Not every A-GNSS server provides MSA mode operation due to the computational cost and the declining number of mobile terminals incapable of performing their own calculations. Google's SUPL server is one that does not.

A typical A-GPS-enabled receiver uses a data connection (Internet or other) to contact the assistance server for aGPS information. If it also has functioning autonomous GPS, it may use standalone GPS, which is sometimes slower on time to first fix, but does not depend on the network, and therefore can work beyond network range and without incurring data-usage fees. Some A-GPS devices do not have the option of falling back to standalone or autonomous GPS.

== Related technologies ==
Many mobile phones combine A-GPS and other location services, including Wi-Fi positioning system and cell-site multilateration and sometimes a hybrid positioning system.

High-Sensitivity GPS is an allied technology that addresses some of these issues in a way that does not require additional infrastructure. However, unlike some forms of A-GPS, high-sensitivity GPS cannot provide a fix instantaneously when the GPS receiver has been off for some time.

==Standards==
A-GPS protocols are part of Positioning Protocol defined by two different standardization bodies, 3GPP and Open Mobile Alliance (OMA).
- Control Plane Protocol
 Defined by the 3GPP for various generations of mobile phone systems. These protocols are defined for circuit switched networks. The following positioning protocols have been defined.
- RRLP – 3GPP defined RRLP (Radio Resource Location Protocol) to support positioning protocol on GSM networks.
- TIA 801 – CDMA2000 family defined this protocol for CDMA 2000 networks.
- RRC position protocol – 3GPP defined this protocol as part of the RRC standard for UMTS network.
- LPP – 3GPP defined LPP or LTE positioning protocol for LTE networks.
- User Plane Protocol
Defined by the OMA to support positioning protocols in packet switched networks.

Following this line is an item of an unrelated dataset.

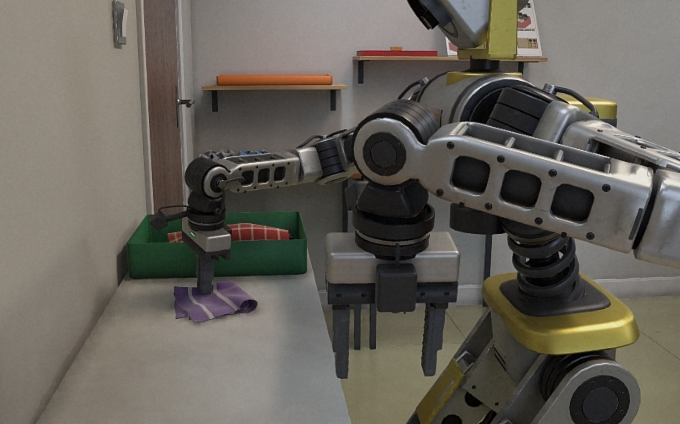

Three generations of Secure User Plane Location (SUPL) protocol have been defined, from version 1.0 to 3.0.

=== SUPL ===
The SUPL (Secure User Plane Location) protocol, unlike its control-plane equivalents restricted to mobile networks, runs on the Internet's TCP/IP infrastructure. Consequently, its application extends beyond the original intended use of mobile devices and may be used by general-purpose computers. SUPL 3.0 legitimizes such use by adding admission for WLAN and broadband connections.

Actions defined by SUPL 3.0 include a wide range of services like geofencing and billing. The A-GNSS functions are defined in the SUPL Positioning Functional Group. It includes:
- SUPL Assistance Delivery Function (SADF), which provides the basic information sent to the device in both A-GNSS modes.
- SUPL Reference Retrieval Function (SRRF), which tells the server to prepare the information mentioned above by receiving from the satellites.
- SUPL Position Calculation Function (SPCF), which lets the client or the server ask for the client's location. The server-generated location may result from MSA or from mobile cell. If a MSB (SET based) mode is used, the client reports its location to the server instead.

The specifics of communication is defined in the ULP (Userplane Location Protocol) substandard of SUPL suite. As of December 2018, GNSS systems supported include GPS, Galileo, GLONASS, and BeiDou.

=== PSDS ===
The PSDS (Predicted Satellite Data Service) is a general term for vendor-specific services that provide almanac data that is effective for an extended time (e.g. 7 days), enabling offline A-GPS. Hardware manufacturers such as Qualcomm (gpsOneXTRA), Samsung, and Broadcom each run their own servers and use their own data formats. GrapheneOS runs a caching proxy for these services to help mask user identity.